The expression for the potential thus obtained (which can be consulted separately as a result, because it is also included in the module Treated results) is then used as input in A05-m5bii in order to calculate the deflection function and subsequently the theoretical differential cross section, which finally can be compared with the experimental values. In the original article, the deflection function was already presented in the Introduction, with forward pointers to the potential given in the section Discussion. In the introduction only the general shape of the deflection curve was referred to.
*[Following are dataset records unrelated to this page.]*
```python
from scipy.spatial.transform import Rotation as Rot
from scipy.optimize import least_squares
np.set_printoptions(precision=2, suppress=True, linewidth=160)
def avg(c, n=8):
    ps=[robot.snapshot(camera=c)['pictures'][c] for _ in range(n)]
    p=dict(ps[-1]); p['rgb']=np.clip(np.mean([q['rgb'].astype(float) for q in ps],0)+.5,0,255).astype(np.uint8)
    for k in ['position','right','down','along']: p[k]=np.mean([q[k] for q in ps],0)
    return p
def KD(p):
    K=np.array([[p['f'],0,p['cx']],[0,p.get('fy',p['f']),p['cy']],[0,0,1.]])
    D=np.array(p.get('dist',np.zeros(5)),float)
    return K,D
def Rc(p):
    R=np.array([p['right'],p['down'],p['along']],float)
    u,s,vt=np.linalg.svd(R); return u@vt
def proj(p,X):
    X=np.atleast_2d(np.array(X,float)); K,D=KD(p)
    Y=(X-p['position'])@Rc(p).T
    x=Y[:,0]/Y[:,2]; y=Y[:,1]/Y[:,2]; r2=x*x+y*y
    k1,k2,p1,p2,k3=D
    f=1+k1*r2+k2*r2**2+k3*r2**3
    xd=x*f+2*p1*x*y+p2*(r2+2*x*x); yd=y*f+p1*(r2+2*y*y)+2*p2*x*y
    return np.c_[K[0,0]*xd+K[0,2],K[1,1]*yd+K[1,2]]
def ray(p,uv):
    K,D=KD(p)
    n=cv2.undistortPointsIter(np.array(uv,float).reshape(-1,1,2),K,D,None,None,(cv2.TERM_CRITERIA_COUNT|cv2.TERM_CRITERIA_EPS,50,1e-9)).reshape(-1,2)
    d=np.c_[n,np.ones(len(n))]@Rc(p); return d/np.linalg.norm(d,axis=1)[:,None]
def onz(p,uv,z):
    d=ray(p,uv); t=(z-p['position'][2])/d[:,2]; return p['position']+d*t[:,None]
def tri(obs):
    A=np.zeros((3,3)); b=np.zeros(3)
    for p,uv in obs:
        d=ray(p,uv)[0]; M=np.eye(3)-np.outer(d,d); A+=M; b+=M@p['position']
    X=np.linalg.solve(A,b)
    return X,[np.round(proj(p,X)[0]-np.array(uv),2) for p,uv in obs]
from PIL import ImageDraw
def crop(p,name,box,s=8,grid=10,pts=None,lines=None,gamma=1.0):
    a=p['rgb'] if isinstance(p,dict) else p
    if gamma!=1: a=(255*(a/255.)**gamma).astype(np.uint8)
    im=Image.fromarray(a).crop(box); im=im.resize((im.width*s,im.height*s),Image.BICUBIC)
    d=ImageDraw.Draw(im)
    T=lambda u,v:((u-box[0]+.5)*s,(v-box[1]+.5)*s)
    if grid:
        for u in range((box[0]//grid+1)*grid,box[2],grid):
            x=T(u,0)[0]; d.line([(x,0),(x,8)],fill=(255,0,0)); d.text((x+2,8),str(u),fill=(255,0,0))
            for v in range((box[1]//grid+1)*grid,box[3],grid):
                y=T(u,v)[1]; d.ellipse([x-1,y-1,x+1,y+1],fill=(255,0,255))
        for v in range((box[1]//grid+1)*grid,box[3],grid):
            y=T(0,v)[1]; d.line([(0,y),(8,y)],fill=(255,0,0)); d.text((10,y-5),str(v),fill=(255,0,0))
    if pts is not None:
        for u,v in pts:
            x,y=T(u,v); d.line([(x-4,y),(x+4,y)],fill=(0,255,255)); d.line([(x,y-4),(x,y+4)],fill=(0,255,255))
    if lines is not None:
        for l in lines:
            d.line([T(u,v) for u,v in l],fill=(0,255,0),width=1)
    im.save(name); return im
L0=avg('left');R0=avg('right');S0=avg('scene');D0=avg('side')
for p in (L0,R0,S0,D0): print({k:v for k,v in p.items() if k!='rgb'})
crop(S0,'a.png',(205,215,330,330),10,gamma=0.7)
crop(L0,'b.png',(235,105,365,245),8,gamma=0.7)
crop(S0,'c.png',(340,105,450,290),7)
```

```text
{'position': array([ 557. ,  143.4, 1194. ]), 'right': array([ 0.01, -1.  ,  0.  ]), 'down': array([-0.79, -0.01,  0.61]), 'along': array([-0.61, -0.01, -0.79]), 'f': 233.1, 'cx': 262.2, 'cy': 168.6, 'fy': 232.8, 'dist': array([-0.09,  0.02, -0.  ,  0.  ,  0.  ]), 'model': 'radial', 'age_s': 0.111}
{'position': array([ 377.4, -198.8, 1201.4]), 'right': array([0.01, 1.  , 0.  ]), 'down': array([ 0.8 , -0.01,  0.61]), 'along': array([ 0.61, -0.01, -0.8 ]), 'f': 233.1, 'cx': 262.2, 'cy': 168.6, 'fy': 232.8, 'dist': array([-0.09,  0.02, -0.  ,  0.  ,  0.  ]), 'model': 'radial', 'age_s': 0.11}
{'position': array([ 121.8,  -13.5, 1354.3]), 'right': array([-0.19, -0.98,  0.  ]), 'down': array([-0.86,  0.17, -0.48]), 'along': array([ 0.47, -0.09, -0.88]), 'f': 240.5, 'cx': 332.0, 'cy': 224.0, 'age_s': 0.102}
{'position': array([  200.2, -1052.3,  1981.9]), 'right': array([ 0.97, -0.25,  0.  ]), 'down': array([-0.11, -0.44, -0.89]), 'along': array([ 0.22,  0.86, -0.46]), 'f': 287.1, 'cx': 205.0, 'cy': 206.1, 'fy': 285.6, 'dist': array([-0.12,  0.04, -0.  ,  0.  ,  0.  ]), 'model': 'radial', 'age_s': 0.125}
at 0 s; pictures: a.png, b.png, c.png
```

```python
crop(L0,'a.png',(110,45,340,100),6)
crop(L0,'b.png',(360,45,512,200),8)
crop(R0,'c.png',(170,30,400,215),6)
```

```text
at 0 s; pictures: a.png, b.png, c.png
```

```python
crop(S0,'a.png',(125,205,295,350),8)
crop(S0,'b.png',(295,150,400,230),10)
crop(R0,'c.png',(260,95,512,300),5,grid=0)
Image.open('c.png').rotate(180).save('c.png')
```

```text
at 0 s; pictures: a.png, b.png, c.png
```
That general shape has been presented in the modular version in the mesoscopic module Theoretical methods MESO-m3c-defl.
In both cases, a numerical evaluation of the deflection function is used to calculate the differential
cross section, for which the method has been described in A06. In the original article A05 this was
implemented via a forward reference to an article that was ``to be published''. This untargeted forward
reference is resolved in the modular version, where an explicit link has been added in module A05-m5bii.
The resulting module
In the modular version, the details of the calculation are hidden from view. Therefore, the main lines
of reasoning can be followed more easily than in the original version. This satisfies the needs of readers
who are only interested in these main lines, and of reader who need to an overview of the reasoning as a
whole before they can understand the fully detailed account. The details can be unfolded to fulfil the
requirements of readers who do not understand or accept the outcome. In principle, these details can be
more elaborate than in the original version, because thus hidden they do not obstruct the main lines and in
an electronic environment there do not have to be `page limits'. However, in the Interpretation modules of
the examples, no additional details have been presented
The mathematical elaboration does not form an information unit that can be consulted separately and
therefore does not form a separate module.